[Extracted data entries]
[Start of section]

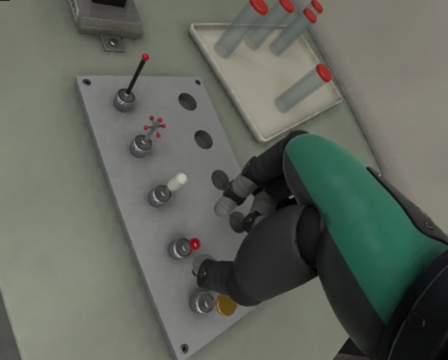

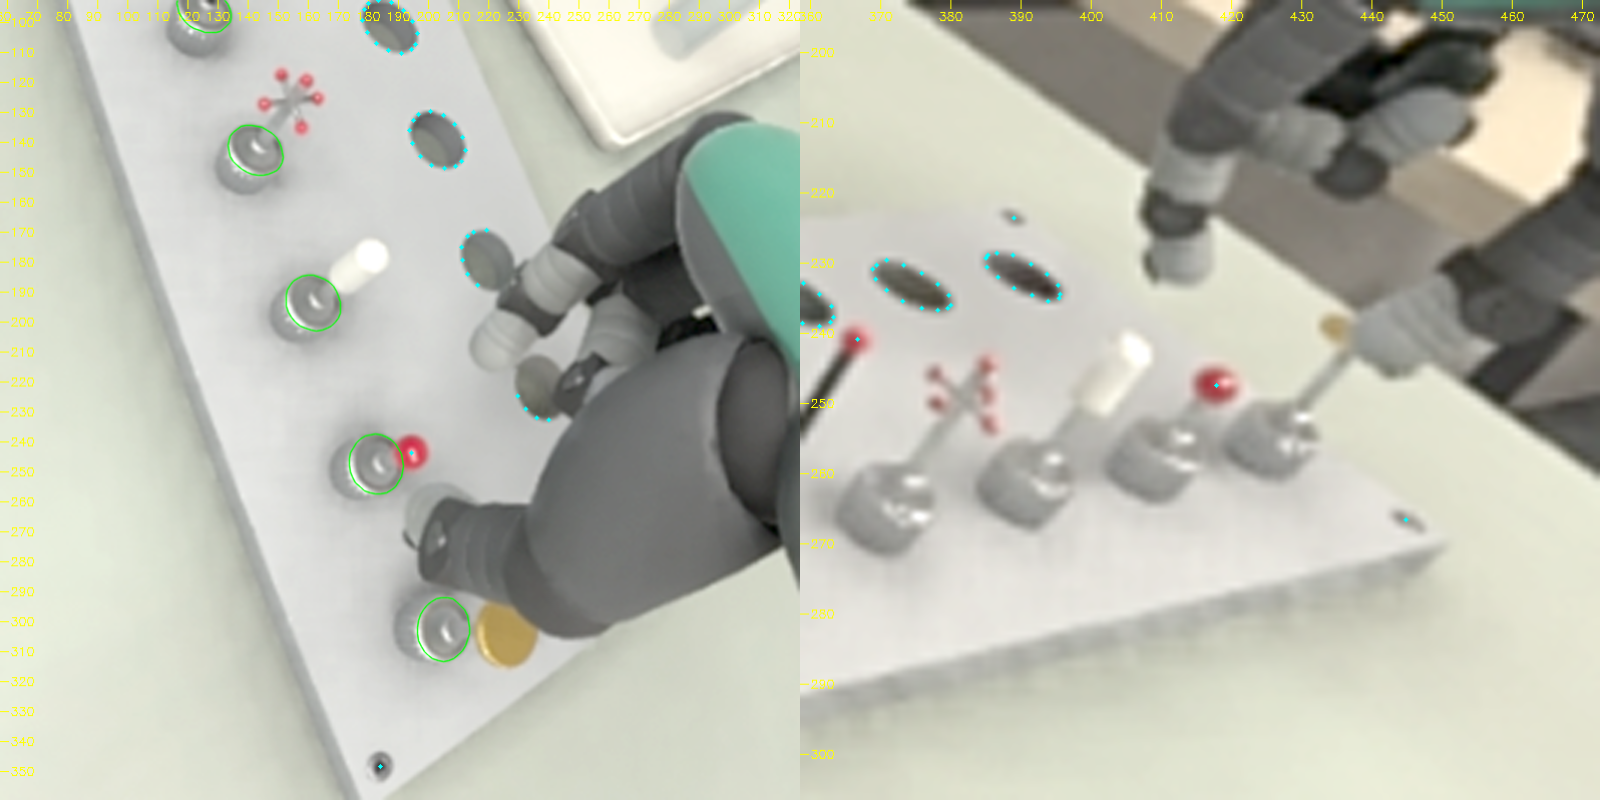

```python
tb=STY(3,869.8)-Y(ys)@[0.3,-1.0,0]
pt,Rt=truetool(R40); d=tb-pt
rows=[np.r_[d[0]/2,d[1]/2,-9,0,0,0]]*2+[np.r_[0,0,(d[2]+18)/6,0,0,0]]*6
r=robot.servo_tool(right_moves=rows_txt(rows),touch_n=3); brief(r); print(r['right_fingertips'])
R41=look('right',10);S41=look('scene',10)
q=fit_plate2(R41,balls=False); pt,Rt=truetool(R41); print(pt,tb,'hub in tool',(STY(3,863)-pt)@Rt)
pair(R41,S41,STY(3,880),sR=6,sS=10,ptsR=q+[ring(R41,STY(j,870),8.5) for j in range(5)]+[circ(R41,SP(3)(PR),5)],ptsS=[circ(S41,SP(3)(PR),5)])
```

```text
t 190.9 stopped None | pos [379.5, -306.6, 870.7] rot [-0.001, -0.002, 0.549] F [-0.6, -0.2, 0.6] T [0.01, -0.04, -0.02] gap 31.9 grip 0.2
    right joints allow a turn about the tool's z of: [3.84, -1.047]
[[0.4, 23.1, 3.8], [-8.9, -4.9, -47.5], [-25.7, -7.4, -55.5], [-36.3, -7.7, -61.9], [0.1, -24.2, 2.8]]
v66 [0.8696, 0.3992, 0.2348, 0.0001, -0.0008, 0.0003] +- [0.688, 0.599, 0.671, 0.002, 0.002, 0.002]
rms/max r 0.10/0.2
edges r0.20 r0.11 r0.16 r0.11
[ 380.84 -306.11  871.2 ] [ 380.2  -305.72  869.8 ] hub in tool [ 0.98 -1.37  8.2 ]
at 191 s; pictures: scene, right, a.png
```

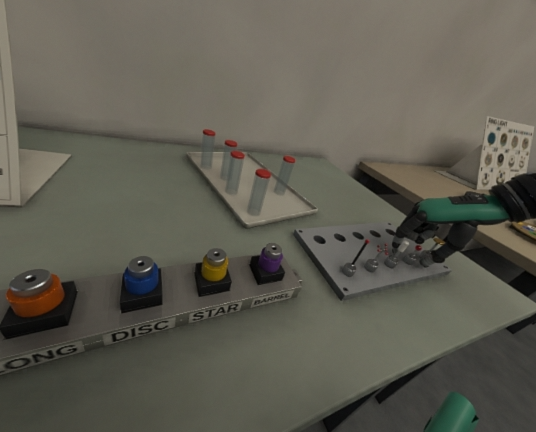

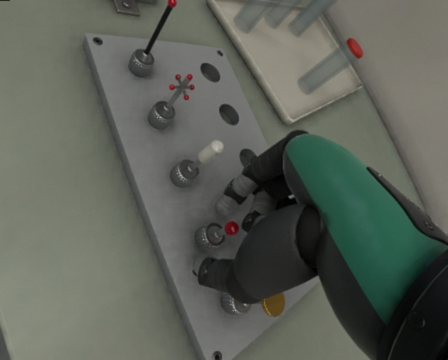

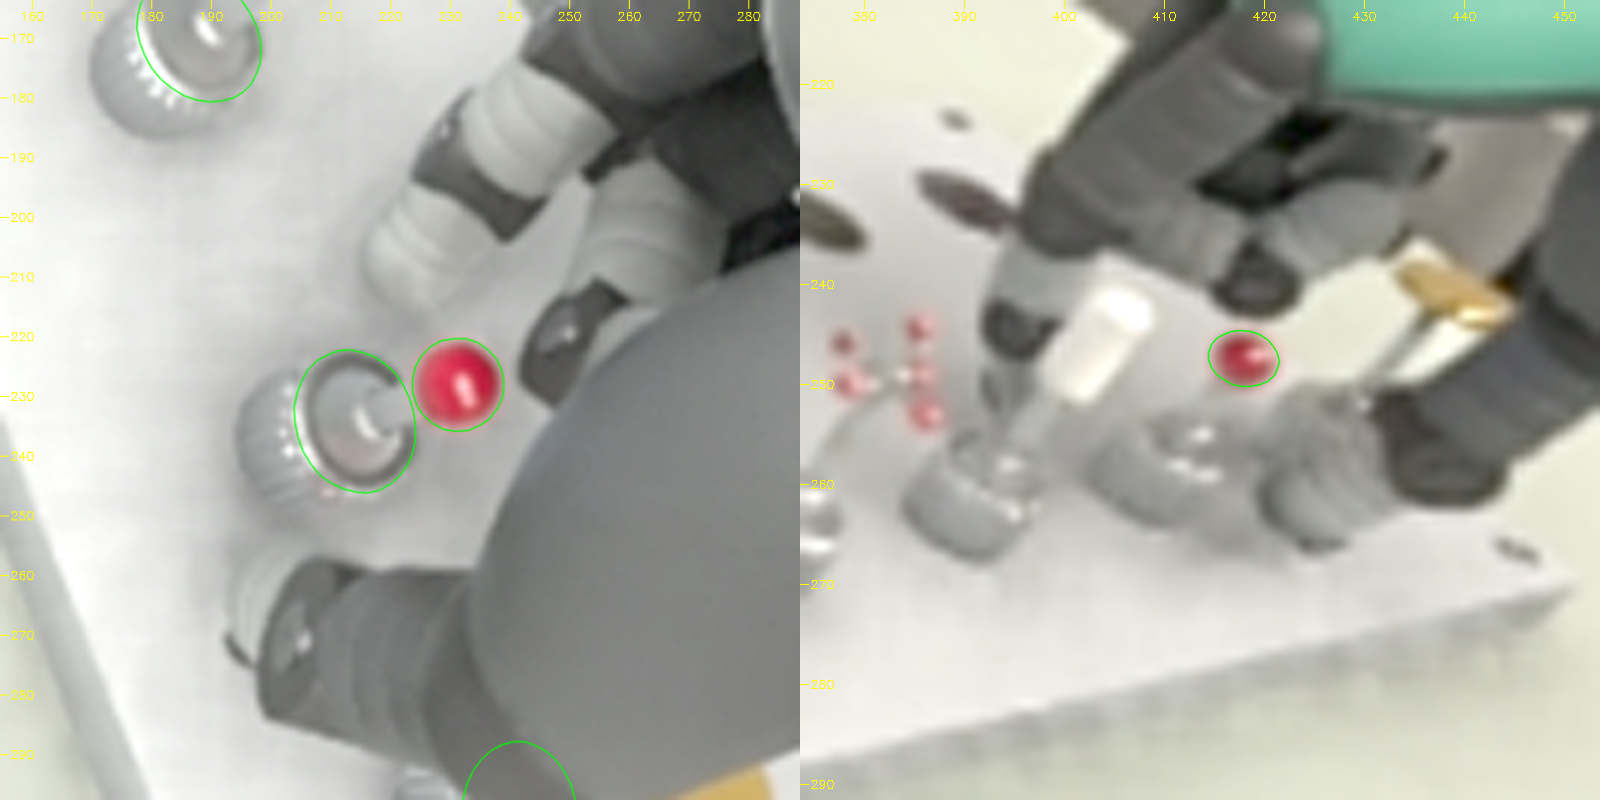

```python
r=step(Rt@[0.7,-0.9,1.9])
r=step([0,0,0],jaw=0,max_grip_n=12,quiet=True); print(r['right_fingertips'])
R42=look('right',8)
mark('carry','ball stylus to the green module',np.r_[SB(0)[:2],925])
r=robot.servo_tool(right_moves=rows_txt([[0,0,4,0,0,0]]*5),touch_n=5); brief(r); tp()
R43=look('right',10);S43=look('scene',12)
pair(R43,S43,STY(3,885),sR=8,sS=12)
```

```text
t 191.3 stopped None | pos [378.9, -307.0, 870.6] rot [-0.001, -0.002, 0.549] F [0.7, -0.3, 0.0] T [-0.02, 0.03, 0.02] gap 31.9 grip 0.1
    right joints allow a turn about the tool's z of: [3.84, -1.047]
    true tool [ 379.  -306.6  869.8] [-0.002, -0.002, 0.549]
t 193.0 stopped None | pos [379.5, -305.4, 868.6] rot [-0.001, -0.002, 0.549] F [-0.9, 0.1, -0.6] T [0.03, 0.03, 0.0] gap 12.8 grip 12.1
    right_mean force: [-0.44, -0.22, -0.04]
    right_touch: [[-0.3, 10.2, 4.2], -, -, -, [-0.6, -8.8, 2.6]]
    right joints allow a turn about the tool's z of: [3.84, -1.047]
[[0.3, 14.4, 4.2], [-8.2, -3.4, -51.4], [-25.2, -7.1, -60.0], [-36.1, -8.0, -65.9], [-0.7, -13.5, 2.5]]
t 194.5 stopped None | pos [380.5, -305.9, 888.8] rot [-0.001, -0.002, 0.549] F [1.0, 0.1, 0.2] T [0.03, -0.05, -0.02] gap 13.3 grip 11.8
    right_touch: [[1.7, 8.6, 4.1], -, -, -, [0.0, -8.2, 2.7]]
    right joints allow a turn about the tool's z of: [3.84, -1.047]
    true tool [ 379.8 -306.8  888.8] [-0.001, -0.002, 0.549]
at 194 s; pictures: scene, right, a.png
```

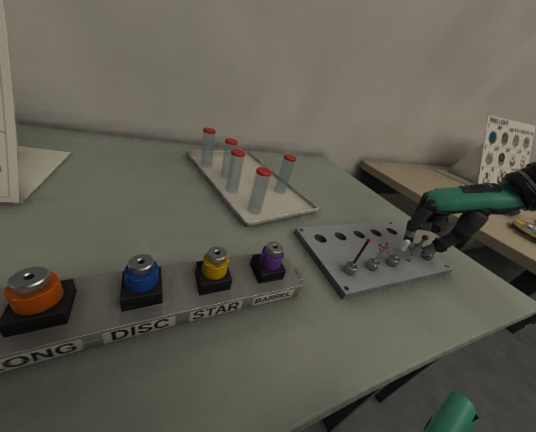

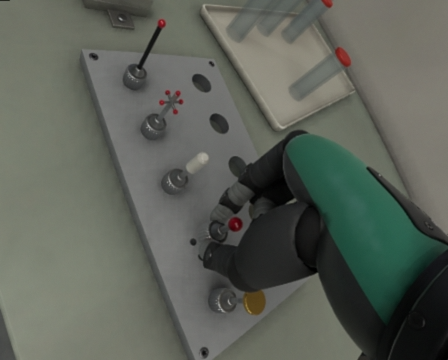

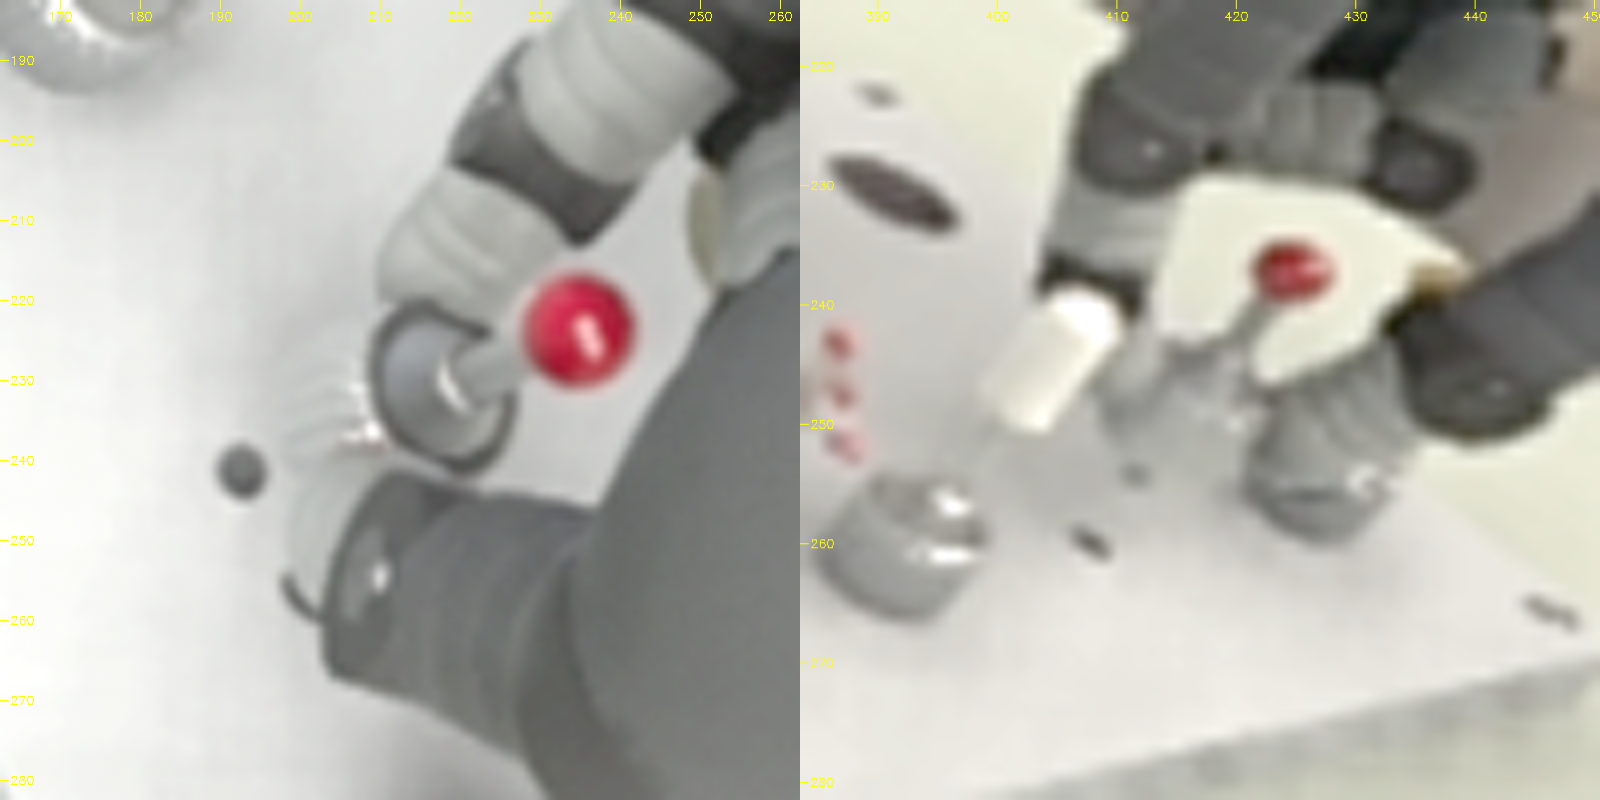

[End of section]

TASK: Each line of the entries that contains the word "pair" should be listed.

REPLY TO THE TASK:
pair(R41,S41,STY(3,880),sR=6,sS=10,ptsR=q+[ring(R41,STY(j,870),8.5) for j in range(5)]+[circ(R41,SP(3)(PR),5)],ptsS=[circ(S41,SP(3)(PR),5)])
pair(R43,S43,STY(3,885),sR=8,sS=12)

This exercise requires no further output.